Tuesday, April 21, 2015

Grim and the Girl


So I'm rereading James Scott Bell's Super Structure: The Key to Unleashing the Power of Story because I read that and Writing the Breakout Novel by Maass EVERY TIME I begin a new project. I even have a Maass List where I check off elements of my story and the 14 Sign Posts list to make sure I'm hitting every beat of my novel.

I know...I'm a total Planner. My slightly OCD tendencies have been well noted and commented on by my crit partner, the illustrious Erin Kane Spock over at Spock Writes Romance. She is a Pantser through-and-through so you can imagine our conversations.

Something that really hit me this time though, while going over my notes, is the whole FACING DEATH thing that each character has to endure.  Whether it is actual physical death, career death, or even psychological death...the lead in your book faces some permutation of it.

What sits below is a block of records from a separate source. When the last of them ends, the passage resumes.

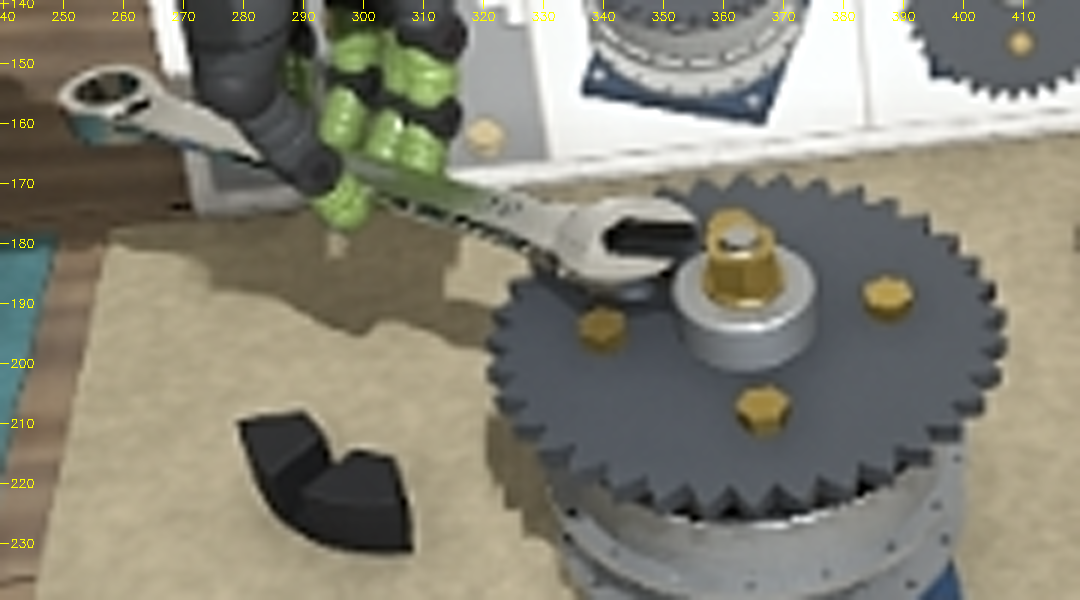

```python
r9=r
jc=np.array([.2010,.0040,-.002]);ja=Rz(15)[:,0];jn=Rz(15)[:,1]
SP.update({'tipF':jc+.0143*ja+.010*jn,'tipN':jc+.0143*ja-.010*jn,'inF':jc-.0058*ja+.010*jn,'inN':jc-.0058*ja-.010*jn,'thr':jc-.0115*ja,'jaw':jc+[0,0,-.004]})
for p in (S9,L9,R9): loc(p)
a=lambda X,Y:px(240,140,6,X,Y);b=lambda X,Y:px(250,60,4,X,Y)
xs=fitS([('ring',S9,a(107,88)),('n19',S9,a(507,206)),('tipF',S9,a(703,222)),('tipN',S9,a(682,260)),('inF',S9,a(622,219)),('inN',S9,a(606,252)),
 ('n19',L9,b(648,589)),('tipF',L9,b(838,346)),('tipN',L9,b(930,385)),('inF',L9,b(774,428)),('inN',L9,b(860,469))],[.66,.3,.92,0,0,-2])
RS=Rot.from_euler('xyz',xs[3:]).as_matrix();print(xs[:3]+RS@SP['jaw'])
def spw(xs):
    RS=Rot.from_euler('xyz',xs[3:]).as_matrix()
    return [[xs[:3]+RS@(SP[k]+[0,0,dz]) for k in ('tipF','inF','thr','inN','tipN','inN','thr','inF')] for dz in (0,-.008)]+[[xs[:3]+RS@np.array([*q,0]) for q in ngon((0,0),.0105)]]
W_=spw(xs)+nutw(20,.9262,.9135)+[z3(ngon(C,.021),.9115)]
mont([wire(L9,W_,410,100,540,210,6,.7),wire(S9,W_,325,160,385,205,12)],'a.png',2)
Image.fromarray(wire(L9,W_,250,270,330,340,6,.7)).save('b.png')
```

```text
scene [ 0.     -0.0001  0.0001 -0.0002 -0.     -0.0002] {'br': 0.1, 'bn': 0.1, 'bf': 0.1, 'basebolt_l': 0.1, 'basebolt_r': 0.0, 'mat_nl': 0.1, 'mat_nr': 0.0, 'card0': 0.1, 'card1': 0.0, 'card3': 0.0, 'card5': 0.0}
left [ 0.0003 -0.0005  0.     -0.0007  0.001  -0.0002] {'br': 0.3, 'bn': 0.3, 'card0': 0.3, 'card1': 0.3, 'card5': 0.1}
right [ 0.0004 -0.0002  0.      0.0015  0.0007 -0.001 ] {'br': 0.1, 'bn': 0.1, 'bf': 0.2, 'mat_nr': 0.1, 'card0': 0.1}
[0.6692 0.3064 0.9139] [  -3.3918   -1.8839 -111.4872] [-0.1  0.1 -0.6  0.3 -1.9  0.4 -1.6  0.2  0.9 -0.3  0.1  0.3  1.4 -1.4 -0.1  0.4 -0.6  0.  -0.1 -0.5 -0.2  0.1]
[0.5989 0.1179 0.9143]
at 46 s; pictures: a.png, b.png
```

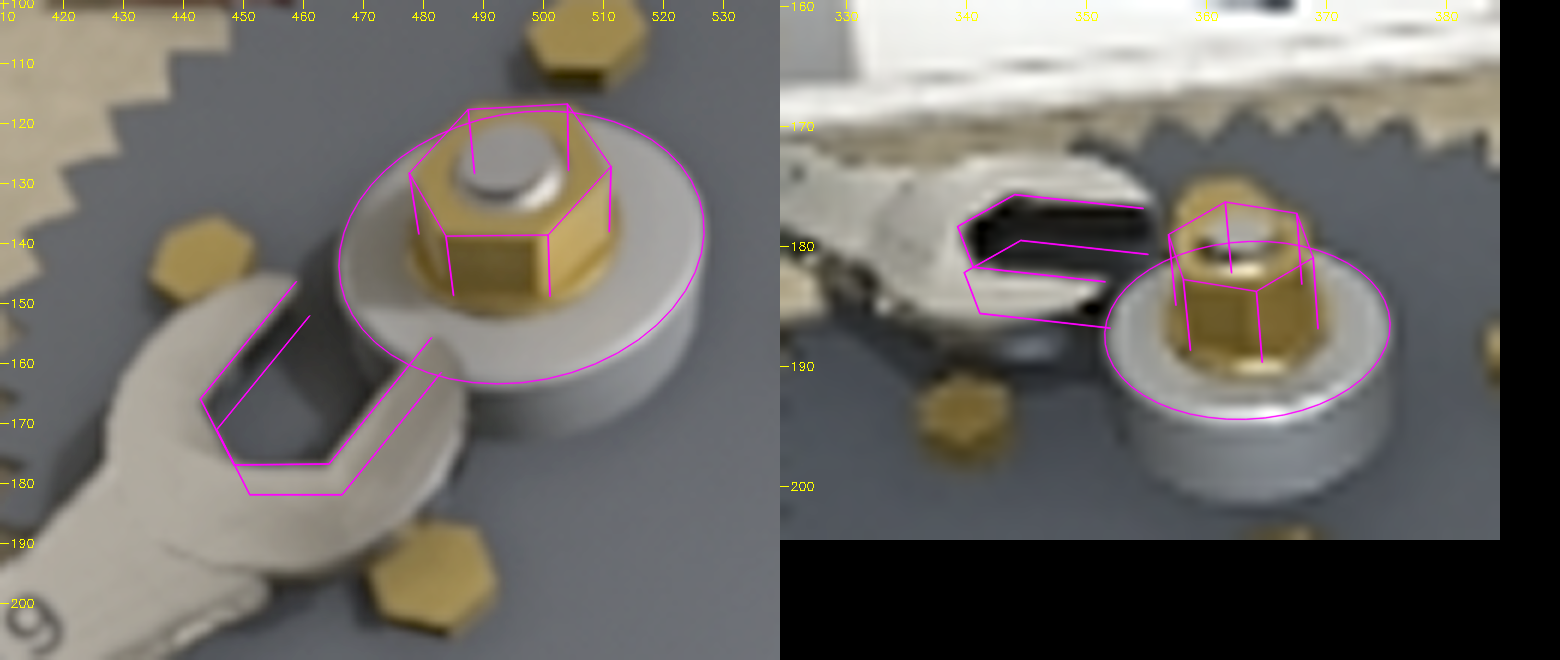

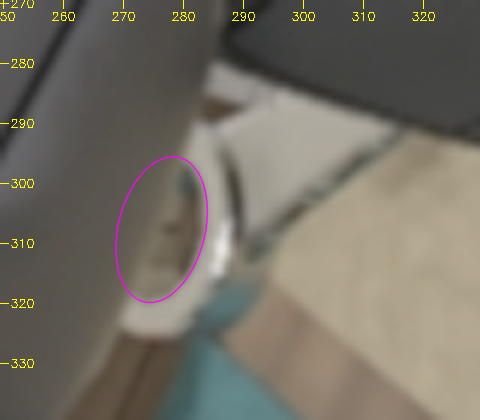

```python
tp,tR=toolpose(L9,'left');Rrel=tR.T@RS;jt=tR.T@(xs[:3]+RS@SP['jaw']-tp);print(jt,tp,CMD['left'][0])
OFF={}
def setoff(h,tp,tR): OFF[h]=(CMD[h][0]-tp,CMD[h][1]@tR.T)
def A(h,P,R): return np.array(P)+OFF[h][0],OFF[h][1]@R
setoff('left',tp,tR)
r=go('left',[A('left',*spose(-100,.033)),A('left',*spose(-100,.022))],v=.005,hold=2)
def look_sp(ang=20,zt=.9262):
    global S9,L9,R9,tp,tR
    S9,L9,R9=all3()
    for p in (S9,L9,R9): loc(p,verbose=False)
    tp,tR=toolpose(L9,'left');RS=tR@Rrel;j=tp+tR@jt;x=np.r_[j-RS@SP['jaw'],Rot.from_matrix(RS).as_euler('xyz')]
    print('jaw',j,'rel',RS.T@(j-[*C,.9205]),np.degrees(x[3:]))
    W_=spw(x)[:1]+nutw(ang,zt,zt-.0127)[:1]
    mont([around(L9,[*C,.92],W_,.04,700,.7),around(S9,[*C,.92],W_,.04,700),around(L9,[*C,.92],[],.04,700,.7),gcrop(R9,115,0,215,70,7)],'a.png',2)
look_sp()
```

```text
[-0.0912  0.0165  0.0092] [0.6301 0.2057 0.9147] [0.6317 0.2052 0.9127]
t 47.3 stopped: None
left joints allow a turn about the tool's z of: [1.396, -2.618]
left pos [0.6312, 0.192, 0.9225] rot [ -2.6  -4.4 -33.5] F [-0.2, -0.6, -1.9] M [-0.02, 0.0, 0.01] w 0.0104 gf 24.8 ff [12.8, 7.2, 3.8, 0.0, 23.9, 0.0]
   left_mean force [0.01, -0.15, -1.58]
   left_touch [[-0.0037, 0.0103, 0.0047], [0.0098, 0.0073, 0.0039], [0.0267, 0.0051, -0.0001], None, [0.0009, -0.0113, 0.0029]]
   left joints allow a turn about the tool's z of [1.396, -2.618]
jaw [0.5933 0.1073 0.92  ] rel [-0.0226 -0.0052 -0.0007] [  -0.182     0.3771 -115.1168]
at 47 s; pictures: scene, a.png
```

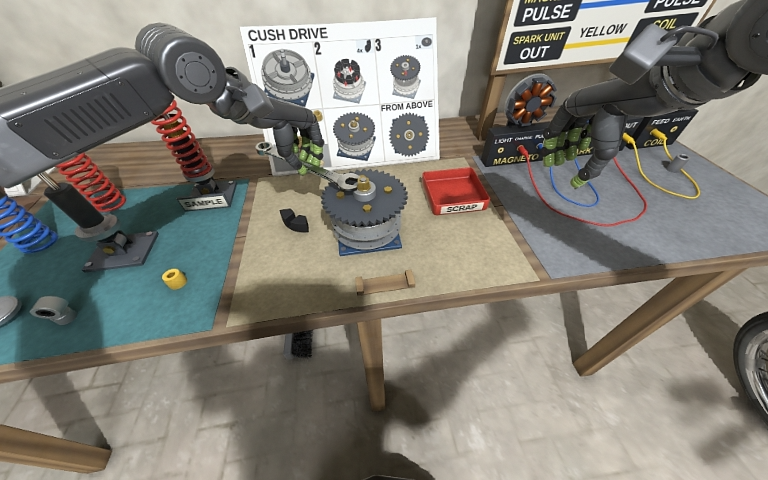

I mean, my main character stares down actual, grueling, torturous death in my series, but the death of her dream...her hope...that hits me harder. It changes her more than toughening to survive does. It steers her choices in a far greater way than just trying to stay alive.

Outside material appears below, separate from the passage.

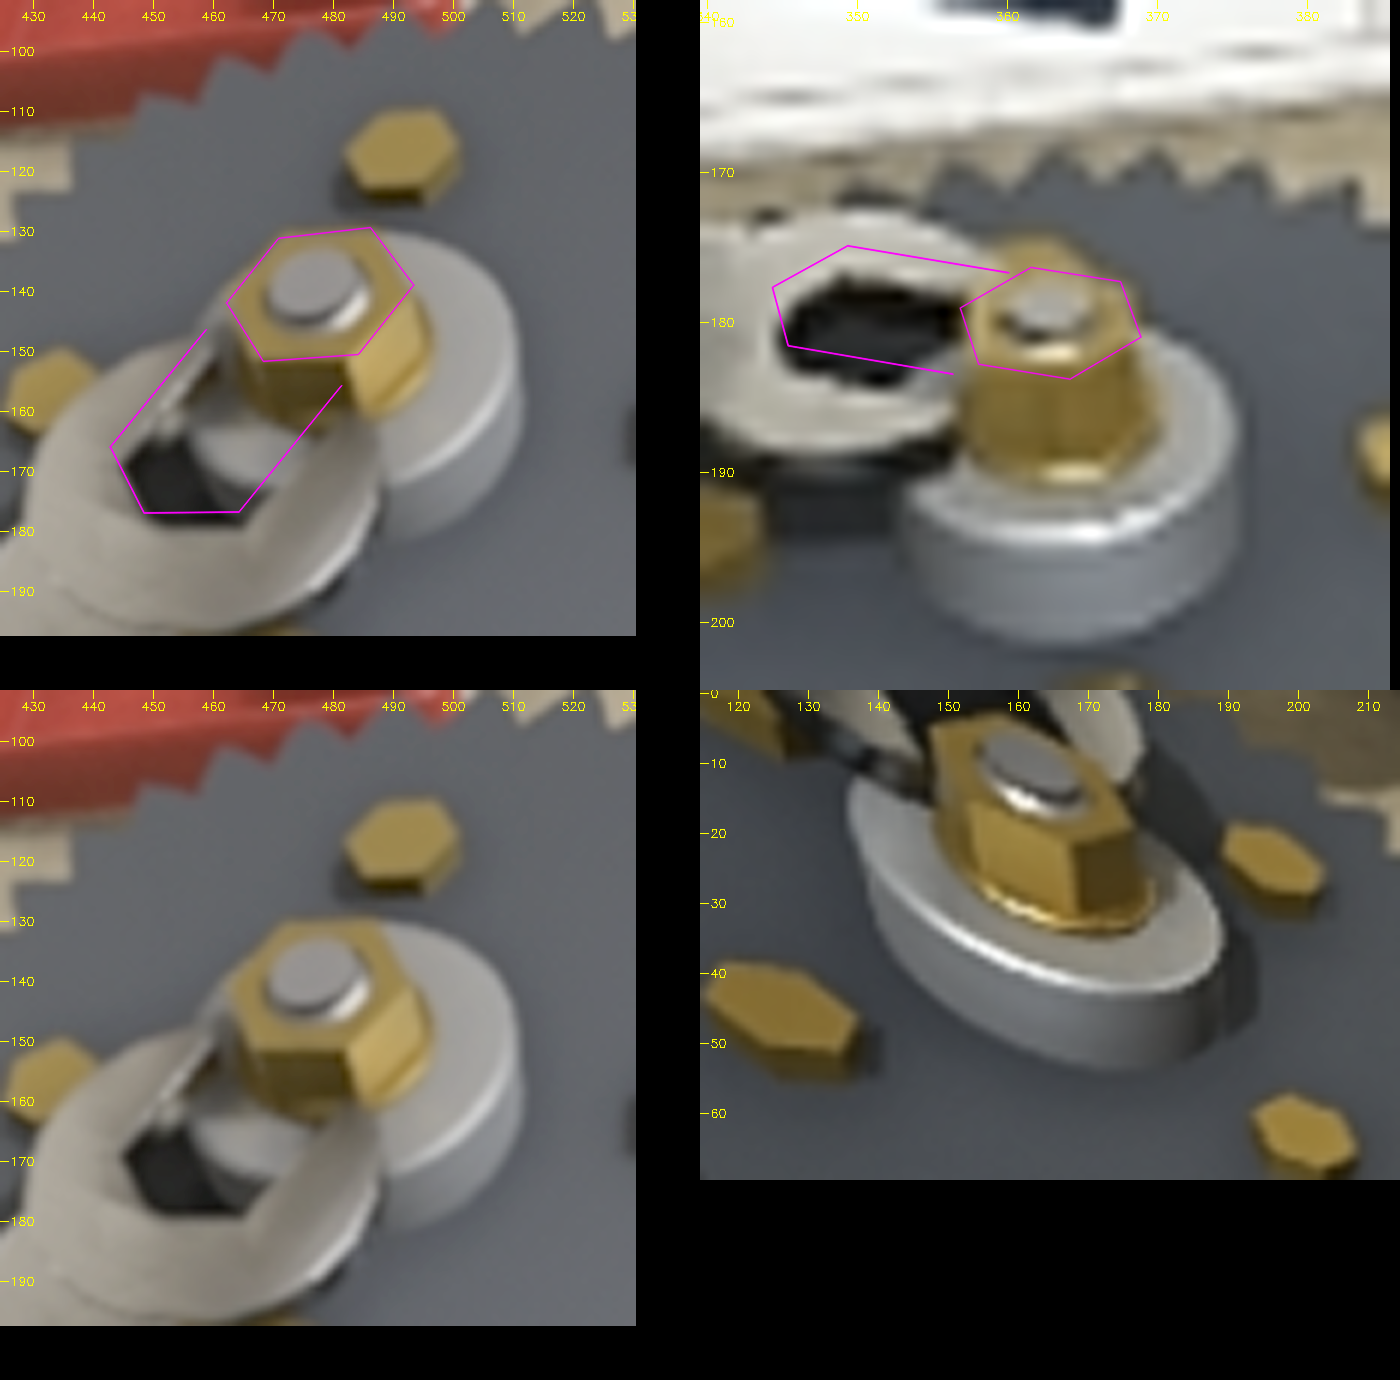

Her character arc just got a new dimension and I hope to really explore that. This got me thinking about an idea for book journaling that I came across a while ago. I think its from Bell, but I can't be sure. Its a way to keep your character from sounding like a mini-you -- you write in their voice, the reasons why they do not want to take part in your story.
I was using it as an exercise to isolate the "argument against transformation" without knowing I'd have an epiphany about my main character.  I had no idea that Charlotte was so broken over what she gives up that it was far worse for her than the prospect of death itself.

I encourage all of you authors out there to try a Character Journal and see what insights, if any, come out of it. I'd love to hear.